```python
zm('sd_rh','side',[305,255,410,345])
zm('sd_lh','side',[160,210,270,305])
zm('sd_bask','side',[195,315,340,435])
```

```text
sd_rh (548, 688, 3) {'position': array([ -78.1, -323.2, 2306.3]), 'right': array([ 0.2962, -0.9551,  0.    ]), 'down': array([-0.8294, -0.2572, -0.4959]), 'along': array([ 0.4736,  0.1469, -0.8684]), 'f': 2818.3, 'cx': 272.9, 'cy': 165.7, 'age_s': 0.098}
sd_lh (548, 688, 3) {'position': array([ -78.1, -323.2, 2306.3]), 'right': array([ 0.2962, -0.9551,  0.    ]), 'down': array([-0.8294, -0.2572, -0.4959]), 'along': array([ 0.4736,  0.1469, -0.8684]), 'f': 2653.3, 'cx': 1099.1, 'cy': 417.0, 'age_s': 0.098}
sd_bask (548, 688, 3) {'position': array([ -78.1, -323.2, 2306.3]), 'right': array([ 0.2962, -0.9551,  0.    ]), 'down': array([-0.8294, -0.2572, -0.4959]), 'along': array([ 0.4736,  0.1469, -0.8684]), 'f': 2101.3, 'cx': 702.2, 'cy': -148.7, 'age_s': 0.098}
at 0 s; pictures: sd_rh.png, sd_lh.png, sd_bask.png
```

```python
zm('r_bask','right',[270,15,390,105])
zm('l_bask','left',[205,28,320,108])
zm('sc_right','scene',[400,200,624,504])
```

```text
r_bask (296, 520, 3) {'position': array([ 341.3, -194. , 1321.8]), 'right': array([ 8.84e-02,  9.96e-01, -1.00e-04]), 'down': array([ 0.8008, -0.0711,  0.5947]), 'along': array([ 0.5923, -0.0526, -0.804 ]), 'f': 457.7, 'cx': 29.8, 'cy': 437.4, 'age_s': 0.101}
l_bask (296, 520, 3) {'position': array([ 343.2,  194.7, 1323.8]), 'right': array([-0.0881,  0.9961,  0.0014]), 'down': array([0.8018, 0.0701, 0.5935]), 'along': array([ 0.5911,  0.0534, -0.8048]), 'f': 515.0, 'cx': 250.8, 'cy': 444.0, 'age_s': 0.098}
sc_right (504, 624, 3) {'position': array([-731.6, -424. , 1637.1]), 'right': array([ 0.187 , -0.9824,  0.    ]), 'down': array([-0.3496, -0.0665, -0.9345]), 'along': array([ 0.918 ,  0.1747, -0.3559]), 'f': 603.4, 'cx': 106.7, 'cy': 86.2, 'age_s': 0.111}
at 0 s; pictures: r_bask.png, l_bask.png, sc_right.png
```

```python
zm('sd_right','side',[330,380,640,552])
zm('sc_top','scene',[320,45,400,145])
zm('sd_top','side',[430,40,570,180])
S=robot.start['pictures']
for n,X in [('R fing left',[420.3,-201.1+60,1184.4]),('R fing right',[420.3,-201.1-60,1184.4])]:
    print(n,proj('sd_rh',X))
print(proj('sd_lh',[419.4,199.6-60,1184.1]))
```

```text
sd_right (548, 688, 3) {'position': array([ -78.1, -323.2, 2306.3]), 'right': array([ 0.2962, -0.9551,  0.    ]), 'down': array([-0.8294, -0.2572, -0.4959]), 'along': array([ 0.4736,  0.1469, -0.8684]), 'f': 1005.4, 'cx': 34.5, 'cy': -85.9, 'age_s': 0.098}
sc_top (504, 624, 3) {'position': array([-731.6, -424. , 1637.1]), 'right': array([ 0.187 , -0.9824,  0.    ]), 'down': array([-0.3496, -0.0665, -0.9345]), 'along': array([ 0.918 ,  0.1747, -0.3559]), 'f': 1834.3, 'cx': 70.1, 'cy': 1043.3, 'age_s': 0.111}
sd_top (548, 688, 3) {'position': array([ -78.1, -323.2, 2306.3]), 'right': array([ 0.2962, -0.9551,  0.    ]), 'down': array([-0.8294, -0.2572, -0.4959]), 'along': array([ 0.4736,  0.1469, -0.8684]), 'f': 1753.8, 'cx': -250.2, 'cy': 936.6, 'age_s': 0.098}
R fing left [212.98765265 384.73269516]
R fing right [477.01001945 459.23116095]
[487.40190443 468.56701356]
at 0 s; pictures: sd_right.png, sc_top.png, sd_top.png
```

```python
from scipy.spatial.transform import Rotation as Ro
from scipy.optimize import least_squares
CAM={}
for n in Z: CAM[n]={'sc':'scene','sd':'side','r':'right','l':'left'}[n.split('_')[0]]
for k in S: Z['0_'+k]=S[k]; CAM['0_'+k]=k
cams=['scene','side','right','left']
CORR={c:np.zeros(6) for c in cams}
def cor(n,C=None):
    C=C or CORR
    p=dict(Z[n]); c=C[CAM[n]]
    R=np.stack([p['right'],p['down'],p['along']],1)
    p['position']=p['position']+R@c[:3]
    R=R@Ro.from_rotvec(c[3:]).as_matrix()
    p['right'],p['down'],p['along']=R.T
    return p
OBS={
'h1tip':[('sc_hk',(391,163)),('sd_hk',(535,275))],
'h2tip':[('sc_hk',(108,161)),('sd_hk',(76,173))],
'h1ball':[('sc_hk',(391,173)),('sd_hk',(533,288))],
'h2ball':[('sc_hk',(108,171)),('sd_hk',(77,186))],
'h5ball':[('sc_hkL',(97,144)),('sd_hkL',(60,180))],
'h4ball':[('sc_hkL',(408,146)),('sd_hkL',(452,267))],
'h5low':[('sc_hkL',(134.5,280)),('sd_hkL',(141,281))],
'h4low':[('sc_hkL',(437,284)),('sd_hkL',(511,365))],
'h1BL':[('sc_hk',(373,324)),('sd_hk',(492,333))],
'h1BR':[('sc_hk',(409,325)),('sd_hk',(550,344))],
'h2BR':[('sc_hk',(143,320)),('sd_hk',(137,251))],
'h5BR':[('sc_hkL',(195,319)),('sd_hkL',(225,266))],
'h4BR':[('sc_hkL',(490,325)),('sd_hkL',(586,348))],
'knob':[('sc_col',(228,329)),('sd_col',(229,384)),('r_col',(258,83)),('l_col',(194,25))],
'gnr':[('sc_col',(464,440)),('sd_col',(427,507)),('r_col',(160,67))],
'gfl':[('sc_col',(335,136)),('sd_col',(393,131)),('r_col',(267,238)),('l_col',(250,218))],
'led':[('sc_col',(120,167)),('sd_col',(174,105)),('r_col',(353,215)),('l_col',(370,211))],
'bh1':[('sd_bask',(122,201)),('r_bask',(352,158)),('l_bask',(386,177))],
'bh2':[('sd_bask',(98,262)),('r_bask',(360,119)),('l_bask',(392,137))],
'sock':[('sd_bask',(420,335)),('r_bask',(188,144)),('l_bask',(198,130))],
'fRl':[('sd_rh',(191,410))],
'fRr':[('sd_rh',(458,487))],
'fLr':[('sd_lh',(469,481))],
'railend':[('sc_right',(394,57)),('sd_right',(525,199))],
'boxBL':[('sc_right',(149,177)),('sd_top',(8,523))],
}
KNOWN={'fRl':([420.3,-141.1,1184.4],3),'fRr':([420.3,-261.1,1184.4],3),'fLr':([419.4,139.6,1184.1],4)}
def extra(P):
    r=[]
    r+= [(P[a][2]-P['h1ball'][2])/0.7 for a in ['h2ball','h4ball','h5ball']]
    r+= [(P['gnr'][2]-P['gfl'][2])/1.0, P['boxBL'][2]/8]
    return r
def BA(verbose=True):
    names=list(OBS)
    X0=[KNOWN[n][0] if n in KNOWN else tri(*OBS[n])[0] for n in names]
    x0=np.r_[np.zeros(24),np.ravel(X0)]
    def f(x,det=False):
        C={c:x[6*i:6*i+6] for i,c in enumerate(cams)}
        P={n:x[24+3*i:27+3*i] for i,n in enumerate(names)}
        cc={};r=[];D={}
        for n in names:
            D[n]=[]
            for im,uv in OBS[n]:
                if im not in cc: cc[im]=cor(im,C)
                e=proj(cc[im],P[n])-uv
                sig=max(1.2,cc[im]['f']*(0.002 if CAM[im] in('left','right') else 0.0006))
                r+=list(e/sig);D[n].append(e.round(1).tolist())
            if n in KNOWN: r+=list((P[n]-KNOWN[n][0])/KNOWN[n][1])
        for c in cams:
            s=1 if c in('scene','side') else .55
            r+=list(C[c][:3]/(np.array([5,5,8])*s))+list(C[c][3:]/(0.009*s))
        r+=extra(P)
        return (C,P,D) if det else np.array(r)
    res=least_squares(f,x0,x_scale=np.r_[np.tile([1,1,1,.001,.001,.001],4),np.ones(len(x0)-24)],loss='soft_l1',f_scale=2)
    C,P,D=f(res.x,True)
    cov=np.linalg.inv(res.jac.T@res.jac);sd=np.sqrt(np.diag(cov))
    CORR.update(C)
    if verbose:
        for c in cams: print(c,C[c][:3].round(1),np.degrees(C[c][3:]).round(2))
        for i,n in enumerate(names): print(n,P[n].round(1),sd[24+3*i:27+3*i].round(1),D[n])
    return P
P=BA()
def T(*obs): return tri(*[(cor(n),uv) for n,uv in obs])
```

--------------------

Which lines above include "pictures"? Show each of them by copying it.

at 0 s; pictures: sd_rh.png, sd_lh.png, sd_bask.png
at 0 s; pictures: r_bask.png, l_bask.png, sc_right.png
S=robot.start['pictures']
at 0 s; pictures: sd_right.png, sc_top.png, sd_top.png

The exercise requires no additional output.